(THIS ARTICLE IS COURTESY OF THE CHICAGO TRIBUNE)
China’s Communist Party has always understood the importance of policing its history.
On Friday, it tightened the screws another notch with a new law banning the slander of “heroes and martyrs” – figures drawn from wartime propaganda said to have given their lives in defense of the Communist Party or the nation.
Chinese schoolchildren are taught about the heroic deeds of figures who fought against the Japanese during the World War II, or who gave their lives for the Communist Party in its civil war with the Nationalists. Memorials to some of the most famous dot the country.
Now, it will be illegal to suggest those tales might not be wholly factual.
“Only the official narrative is allowed to exist,” said historian and critic Zhang Lifan. “But ‘What is the historical truth?’ – is not a question we ask now.”
The law is part of a much broader and long-standing attempt by the Communist Party to mold or rewrite history in its interests, that extends from obfuscating the causes and extent of the famine that killed tens of millions of people during the disastrous Great Leap Forward that began in 1958, or the chaos of the Cultural Revolution that followed, through to the determined attempt to erase from history the 1989 pro-democracy movement and subsequent deaths of many demonstrators.
The “Heroes and Martyrs Protection Act” was passed by the Standing Committee of the National People’s Congress, China’s largely rubber-stamp parliament, and goes into effect on May 1. It threatens unspecified “administrative penalties” or even “criminal sanctions” against those who damage memorials or “insult or slander heroes and martyrs.”
Yue Zhongming, a member of the standing committee, told a news conference the law was not intended to restrict academic freedom, but that this should not be used to harm the honor of the nation’s heroes.
“We often say there is no banned area of academic research, while there is a bottom line of law,” he told a news conference.
Zhang, for his part, maintained the law was largely meant to emphasize and protect the legitimacy of the Communist Party, and to tie up the idea of “loving the country” with “loving the party.”
The law was first submitted for deliberation last December, with its final draft expanded to include a provision to punish people who “glorify acts of war or invasion.”
State media said that provision referred to a handful of Chinese who have taken to dressing up in Japanese World War II army uniforms, and photographing themselves at famous wartime sites or memorials.
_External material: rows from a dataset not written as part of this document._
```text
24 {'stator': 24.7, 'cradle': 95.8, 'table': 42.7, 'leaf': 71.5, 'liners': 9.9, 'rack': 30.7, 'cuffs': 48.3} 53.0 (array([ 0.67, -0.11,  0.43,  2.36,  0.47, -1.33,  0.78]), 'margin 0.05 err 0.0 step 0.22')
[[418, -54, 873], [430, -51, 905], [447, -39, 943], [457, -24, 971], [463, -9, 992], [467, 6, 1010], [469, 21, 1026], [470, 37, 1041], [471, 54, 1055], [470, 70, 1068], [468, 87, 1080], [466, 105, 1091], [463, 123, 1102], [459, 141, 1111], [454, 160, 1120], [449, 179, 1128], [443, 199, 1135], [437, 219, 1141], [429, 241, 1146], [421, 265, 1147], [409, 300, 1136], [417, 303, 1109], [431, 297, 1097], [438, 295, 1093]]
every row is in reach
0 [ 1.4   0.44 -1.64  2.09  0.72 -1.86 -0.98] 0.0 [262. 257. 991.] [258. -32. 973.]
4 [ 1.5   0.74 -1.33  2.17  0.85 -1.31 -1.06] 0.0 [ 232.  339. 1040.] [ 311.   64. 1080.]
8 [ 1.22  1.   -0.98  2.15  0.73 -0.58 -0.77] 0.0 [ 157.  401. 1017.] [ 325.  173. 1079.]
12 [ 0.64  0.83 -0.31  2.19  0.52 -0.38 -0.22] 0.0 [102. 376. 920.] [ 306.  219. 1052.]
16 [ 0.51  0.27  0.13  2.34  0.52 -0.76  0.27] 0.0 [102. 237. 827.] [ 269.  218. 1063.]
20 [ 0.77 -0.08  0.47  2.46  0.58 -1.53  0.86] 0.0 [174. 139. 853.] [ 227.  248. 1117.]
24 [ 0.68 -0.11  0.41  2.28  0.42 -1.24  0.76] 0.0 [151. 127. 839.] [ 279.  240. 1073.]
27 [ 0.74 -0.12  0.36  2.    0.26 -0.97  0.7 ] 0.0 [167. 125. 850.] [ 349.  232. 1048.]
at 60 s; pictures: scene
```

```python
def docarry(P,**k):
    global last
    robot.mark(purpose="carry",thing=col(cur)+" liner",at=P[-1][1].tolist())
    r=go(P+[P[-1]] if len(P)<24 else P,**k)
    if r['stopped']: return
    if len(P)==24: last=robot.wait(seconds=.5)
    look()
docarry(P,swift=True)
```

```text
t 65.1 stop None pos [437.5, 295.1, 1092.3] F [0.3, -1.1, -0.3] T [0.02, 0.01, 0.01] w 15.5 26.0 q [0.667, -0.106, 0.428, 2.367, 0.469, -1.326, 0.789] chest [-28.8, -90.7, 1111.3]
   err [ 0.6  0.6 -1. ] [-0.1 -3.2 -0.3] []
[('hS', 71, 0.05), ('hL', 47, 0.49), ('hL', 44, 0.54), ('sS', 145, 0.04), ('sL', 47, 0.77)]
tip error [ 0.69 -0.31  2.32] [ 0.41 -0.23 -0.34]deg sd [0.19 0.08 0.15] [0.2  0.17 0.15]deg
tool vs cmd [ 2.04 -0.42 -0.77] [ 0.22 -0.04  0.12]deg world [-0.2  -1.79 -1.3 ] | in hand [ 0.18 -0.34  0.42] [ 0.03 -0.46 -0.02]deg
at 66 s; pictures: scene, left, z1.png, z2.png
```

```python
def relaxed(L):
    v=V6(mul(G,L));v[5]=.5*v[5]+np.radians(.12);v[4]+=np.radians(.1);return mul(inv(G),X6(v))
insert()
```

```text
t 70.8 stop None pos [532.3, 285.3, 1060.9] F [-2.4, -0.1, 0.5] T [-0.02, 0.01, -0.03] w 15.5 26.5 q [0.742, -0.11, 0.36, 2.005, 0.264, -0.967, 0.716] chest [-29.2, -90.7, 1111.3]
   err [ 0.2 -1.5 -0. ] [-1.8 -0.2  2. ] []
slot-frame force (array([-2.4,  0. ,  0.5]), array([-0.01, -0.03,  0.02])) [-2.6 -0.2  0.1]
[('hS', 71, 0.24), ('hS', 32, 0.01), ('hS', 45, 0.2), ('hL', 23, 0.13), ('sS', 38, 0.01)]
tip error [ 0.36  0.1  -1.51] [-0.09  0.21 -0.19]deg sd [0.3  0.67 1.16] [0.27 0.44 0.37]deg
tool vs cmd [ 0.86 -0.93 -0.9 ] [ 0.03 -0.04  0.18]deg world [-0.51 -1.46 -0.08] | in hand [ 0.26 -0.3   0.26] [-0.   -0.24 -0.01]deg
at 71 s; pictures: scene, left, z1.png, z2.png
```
The so-called “spiritually Japanese” movement is thought to be a small group of people fascinated with that country’s war-era militarism: a group that Foreign Minister Wang Yi referred to as “scum” at a recent news conference.
But the law’s genesis lies in the protection of the Communist Party’s version of history, experts say.
“In recent years, a few people in China have slandered or derogated heroes and martyrs via the Internet, magazines and other media in the name of ‘academic freedom,’ ‘restoring history’ or ‘probing into details,’ which provoked anger from all walks of life,” state news agency Xinhua wrote.
In 2016, for example, historian Hong Zhenkuai was ordered by a court to issue a public apology after questioning the veracity of the much celebrated tale of the “five heroes of Langya Mountain” in which five Communist soldiers killed dozens of Japanese soldiers before leaping off the mountain shouting “long live the Community Party,” rather than surrender.
The pressure to sanitize history has intensified under President Xi Jinping, who has repeatedly warned about what he calls “historical nihilism,” a term that essentially means any attempt to question the Communist Party’s glorious account of its own past.
China also passed a law last year threatening 15 days in detention for any disrespect of its national anthem, the March of the Volunteers, a law that is now being extended to cover Hong Kong after fans there booed the anthem at international football matches.
One historian, who declined to be named for fear of inviting problems with the authorities, said there was growing pressure on his profession within China, with public security officials warning historians not to write anything critical about any aspect of history since the 1949 Communist takeover, under the threat of losing jobs, pensions or access to social services, for them and their family members.
Perry Link, Chancellorial Chair at the University of California at Riverside and Emeritus Professor of East Asian Studies at Princeton, said the law’s main aim is to protect the Communist Party’s version of history.
“We should also note that protecting history has nothing to do with empathy for people in a bygone time and everything to do with maintaining the party’s power and control today,” he wrote in an email.
Link cited the writings of Liu Xiaobo, China’s Nobel Peace Prize-winning pro-democracy activist who died in captivity last year, noting the inspiration he drew from people such as Lin Zhao, Yu Luoke and Zhang Zhixin – all of whom were executed during China’s Cultural Revolution “for expressing truths the party did not want to hear,” Link wrote.
“The fact that the present law will have nothing to do with protecting the reputations of those (true) martyrs says all one needs to know about the purpose of the law,” Link wrote.
The Washington Post’s Shirley Feng contributed to this report.